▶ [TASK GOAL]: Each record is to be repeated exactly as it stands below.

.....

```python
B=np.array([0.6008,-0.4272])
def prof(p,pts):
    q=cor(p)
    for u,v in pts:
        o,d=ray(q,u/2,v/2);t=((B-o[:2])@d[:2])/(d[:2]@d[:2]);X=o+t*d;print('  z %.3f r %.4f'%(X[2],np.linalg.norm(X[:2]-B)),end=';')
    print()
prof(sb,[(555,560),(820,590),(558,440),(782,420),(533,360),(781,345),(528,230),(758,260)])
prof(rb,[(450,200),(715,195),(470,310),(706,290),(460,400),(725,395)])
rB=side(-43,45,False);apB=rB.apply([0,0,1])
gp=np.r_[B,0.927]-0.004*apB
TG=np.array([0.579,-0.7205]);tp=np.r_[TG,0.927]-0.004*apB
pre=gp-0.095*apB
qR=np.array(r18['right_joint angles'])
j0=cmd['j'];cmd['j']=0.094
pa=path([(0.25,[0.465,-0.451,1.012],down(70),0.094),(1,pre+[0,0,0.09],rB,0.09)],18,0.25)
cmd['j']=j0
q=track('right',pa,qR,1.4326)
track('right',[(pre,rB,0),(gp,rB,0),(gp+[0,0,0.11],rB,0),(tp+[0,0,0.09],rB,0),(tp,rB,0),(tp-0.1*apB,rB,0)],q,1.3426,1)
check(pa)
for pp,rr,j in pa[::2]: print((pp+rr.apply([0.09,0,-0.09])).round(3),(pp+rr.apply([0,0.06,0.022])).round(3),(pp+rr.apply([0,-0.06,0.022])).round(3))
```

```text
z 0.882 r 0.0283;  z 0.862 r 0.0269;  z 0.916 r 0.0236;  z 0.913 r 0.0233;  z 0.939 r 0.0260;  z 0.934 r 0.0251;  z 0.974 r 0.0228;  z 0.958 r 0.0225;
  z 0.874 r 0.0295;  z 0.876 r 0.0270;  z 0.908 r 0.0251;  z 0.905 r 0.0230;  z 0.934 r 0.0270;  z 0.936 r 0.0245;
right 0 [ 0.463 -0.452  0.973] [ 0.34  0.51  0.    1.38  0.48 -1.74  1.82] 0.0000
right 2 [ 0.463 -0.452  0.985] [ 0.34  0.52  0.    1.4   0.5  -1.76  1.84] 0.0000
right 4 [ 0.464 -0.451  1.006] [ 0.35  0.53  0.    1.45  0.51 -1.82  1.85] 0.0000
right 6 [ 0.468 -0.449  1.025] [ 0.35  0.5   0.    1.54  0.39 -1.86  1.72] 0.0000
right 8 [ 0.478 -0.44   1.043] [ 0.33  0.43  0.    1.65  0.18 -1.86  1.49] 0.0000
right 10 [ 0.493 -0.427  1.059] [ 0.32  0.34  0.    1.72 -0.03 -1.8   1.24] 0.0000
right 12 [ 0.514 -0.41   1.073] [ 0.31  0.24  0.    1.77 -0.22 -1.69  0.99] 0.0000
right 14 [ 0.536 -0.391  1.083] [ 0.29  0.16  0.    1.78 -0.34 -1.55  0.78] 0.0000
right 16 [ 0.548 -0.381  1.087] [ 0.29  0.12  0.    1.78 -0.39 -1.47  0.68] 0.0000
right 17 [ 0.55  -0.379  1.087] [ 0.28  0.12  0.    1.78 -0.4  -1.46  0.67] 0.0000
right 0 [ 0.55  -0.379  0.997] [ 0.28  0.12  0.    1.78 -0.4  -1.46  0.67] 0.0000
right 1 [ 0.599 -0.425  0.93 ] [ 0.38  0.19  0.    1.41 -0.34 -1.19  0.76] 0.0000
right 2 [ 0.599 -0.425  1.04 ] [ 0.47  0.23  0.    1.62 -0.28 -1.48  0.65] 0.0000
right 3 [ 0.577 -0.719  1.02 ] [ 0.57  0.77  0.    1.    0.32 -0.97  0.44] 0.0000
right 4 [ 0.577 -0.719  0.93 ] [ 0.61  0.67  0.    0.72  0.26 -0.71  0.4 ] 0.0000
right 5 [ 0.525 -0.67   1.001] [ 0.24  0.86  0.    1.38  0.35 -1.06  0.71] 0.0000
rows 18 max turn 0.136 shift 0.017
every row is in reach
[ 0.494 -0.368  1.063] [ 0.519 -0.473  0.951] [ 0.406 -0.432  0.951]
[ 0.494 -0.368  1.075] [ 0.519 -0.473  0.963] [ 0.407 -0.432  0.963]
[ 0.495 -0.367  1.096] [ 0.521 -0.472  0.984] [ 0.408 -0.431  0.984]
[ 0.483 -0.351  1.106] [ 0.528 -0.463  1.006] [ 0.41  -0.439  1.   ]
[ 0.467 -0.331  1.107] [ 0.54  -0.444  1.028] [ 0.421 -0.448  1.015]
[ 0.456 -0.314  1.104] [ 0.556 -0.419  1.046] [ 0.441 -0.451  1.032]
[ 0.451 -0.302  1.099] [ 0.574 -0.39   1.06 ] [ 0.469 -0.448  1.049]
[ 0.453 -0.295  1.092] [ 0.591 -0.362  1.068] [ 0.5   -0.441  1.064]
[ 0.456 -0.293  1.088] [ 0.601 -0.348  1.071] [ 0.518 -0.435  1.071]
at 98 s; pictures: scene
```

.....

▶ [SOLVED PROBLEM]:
```python
B=np.array([0.6008,-0.4272])
def prof(p,pts):
    q=cor(p)
    for u,v in pts:
        o,d=ray(q,u/2,v/2);t=((B-o[:2])@d[:2])/(d[:2]@d[:2]);X=o+t*d;print('  z %.3f r %.4f'%(X[2],np.linalg.norm(X[:2]-B)),end=';')
    print()
prof(sb,[(555,560),(820,590),(558,440),(782,420),(533,360),(781,345),(528,230),(758,260)])
prof(rb,[(450,200),(715,195),(470,310),(706,290),(460,400),(725,395)])
rB=side(-43,45,False);apB=rB.apply([0,0,1])
gp=np.r_[B,0.927]-0.004*apB
TG=np.array([0.579,-0.7205]);tp=np.r_[TG,0.927]-0.004*apB
pre=gp-0.095*apB
qR=np.array(r18['right_joint angles'])
j0=cmd['j'];cmd['j']=0.094
pa=path([(0.25,[0.465,-0.451,1.012],down(70),0.094),(1,pre+[0,0,0.09],rB,0.09)],18,0.25)
cmd['j']=j0
q=track('right',pa,qR,1.4326)
track('right',[(pre,rB,0),(gp,rB,0),(gp+[0,0,0.11],rB,0),(tp+[0,0,0.09],rB,0),(tp,rB,0),(tp-0.1*apB,rB,0)],q,1.3426,1)
check(pa)
for pp,rr,j in pa[::2]: print((pp+rr.apply([0.09,0,-0.09])).round(3),(pp+rr.apply([0,0.06,0.022])).round(3),(pp+rr.apply([0,-0.06,0.022])).round(3))
```

```text
z 0.882 r 0.0283;  z 0.862 r 0.0269;  z 0.916 r 0.0236;  z 0.913 r 0.0233;  z 0.939 r 0.0260;  z 0.934 r 0.0251;  z 0.974 r 0.0228;  z 0.958 r 0.0225;
  z 0.874 r 0.0295;  z 0.876 r 0.0270;  z 0.908 r 0.0251;  z 0.905 r 0.0230;  z 0.934 r 0.0270;  z 0.936 r 0.0245;
right 0 [ 0.463 -0.452  0.973] [ 0.34  0.51  0.    1.38  0.48 -1.74  1.82] 0.0000
right 2 [ 0.463 -0.452  0.985] [ 0.34  0.52  0.    1.4   0.5  -1.76  1.84] 0.0000
right 4 [ 0.464 -0.451  1.006] [ 0.35  0.53  0.    1.45  0.51 -1.82  1.85] 0.0000
right 6 [ 0.468 -0.449  1.025] [ 0.35  0.5   0.    1.54  0.39 -1.86  1.72] 0.0000
right 8 [ 0.478 -0.44   1.043] [ 0.33  0.43  0.    1.65  0.18 -1.86  1.49] 0.0000
right 10 [ 0.493 -0.427  1.059] [ 0.32  0.34  0.    1.72 -0.03 -1.8   1.24] 0.0000
right 12 [ 0.514 -0.41   1.073] [ 0.31  0.24  0.    1.77 -0.22 -1.69  0.99] 0.0000
right 14 [ 0.536 -0.391  1.083] [ 0.29  0.16  0.    1.78 -0.34 -1.55  0.78] 0.0000
right 16 [ 0.548 -0.381  1.087] [ 0.29  0.12  0.    1.78 -0.39 -1.47  0.68] 0.0000
right 17 [ 0.55  -0.379  1.087] [ 0.28  0.12  0.    1.78 -0.4  -1.46  0.67] 0.0000
right 0 [ 0.55  -0.379  0.997] [ 0.28  0.12  0.    1.78 -0.4  -1.46  0.67] 0.0000
right 1 [ 0.599 -0.425  0.93 ] [ 0.38  0.19  0.    1.41 -0.34 -1.19  0.76] 0.0000
right 2 [ 0.599 -0.425  1.04 ] [ 0.47  0.23  0.    1.62 -0.28 -1.48  0.65] 0.0000
right 3 [ 0.577 -0.719  1.02 ] [ 0.57  0.77  0.    1.    0.32 -0.97  0.44] 0.0000
right 4 [ 0.577 -0.719  0.93 ] [ 0.61  0.67  0.    0.72  0.26 -0.71  0.4 ] 0.0000
right 5 [ 0.525 -0.67   1.001] [ 0.24  0.86  0.    1.38  0.35 -1.06  0.71] 0.0000
rows 18 max turn 0.136 shift 0.017
every row is in reach
[ 0.494 -0.368  1.063] [ 0.519 -0.473  0.951] [ 0.406 -0.432  0.951]
[ 0.494 -0.368  1.075] [ 0.519 -0.473  0.963] [ 0.407 -0.432  0.963]
[ 0.495 -0.367  1.096] [ 0.521 -0.472  0.984] [ 0.408 -0.431  0.984]
[ 0.483 -0.351  1.106] [ 0.528 -0.463  1.006] [ 0.41  -0.439  1.   ]
[ 0.467 -0.331  1.107] [ 0.54  -0.444  1.028] [ 0.421 -0.448  1.015]
[ 0.456 -0.314  1.104] [ 0.556 -0.419  1.046] [ 0.441 -0.451  1.032]
[ 0.451 -0.302  1.099] [ 0.574 -0.39   1.06 ] [ 0.469 -0.448  1.049]
[ 0.453 -0.295  1.092] [ 0.591 -0.362  1.068] [ 0.5   -0.441  1.064]
[ 0.456 -0.293  1.088] [ 0.601 -0.348  1.071] [ 0.518 -0.435  1.071]
at 98 s; pictures: scene
```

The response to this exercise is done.